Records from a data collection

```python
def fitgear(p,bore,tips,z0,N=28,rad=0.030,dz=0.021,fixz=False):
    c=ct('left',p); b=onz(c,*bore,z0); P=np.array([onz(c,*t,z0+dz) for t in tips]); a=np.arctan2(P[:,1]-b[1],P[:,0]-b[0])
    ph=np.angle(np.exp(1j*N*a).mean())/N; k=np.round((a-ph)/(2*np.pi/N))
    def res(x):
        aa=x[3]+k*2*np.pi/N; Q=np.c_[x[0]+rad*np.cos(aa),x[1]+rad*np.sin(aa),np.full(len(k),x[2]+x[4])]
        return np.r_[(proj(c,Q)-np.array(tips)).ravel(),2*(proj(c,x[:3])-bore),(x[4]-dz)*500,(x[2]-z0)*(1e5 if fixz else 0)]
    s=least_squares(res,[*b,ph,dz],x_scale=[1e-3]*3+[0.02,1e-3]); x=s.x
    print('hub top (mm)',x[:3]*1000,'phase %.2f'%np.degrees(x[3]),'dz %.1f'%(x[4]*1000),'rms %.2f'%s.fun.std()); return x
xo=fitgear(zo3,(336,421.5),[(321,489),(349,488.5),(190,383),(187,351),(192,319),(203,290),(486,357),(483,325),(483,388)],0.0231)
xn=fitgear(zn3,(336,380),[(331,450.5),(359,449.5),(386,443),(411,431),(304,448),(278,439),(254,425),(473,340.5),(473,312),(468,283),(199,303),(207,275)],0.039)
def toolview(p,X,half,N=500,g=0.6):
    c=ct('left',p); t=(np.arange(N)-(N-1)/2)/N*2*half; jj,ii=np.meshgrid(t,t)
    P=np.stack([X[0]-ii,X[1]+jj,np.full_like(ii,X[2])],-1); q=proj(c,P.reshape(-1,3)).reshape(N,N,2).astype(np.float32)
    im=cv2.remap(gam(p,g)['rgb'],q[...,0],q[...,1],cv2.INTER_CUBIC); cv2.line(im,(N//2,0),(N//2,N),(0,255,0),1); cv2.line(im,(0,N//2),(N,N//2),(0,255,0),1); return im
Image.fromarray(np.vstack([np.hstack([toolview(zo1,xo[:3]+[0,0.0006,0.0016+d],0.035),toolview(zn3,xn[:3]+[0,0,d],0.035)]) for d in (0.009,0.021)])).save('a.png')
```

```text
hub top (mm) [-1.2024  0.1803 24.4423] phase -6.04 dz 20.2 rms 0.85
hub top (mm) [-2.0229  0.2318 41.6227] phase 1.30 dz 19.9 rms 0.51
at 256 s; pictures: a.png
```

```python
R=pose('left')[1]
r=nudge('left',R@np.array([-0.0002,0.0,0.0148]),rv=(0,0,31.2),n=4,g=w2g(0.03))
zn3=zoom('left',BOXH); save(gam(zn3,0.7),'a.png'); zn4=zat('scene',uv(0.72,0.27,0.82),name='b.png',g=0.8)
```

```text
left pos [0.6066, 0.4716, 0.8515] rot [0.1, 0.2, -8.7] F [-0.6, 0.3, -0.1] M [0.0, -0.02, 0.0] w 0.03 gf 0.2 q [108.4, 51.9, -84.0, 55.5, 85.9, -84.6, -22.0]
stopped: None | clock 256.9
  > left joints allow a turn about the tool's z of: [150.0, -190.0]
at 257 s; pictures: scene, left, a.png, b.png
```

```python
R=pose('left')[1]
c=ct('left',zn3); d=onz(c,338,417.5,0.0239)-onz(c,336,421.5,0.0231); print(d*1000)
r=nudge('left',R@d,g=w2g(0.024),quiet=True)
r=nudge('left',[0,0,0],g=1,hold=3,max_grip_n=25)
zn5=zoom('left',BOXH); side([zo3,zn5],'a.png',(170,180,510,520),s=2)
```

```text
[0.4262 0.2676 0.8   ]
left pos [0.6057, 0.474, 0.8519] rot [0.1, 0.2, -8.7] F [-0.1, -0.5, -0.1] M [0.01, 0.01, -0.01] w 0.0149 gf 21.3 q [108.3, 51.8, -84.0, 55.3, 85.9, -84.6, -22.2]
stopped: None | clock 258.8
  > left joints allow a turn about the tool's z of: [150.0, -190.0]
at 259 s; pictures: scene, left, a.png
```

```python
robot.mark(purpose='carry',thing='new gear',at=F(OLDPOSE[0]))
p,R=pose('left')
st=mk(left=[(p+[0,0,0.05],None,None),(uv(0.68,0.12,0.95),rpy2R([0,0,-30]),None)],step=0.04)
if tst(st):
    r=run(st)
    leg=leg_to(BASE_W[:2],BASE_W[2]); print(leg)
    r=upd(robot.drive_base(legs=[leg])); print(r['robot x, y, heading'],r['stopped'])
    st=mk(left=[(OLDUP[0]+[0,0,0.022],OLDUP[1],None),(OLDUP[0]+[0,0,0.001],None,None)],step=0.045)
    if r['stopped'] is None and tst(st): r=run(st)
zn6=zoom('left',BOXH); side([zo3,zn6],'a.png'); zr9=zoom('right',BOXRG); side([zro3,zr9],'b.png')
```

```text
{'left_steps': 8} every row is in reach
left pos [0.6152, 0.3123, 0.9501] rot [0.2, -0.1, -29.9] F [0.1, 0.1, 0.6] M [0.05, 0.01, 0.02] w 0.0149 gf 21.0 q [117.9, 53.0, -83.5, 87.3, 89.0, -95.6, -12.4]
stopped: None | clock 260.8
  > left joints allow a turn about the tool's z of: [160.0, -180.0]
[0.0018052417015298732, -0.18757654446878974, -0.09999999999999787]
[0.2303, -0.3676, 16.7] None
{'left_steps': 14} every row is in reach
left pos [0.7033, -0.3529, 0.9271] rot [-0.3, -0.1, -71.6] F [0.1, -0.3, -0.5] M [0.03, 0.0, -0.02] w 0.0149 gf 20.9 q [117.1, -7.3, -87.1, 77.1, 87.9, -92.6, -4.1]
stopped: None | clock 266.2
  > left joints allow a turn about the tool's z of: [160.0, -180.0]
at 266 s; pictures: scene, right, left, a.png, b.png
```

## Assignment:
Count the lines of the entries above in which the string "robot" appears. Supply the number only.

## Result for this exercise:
2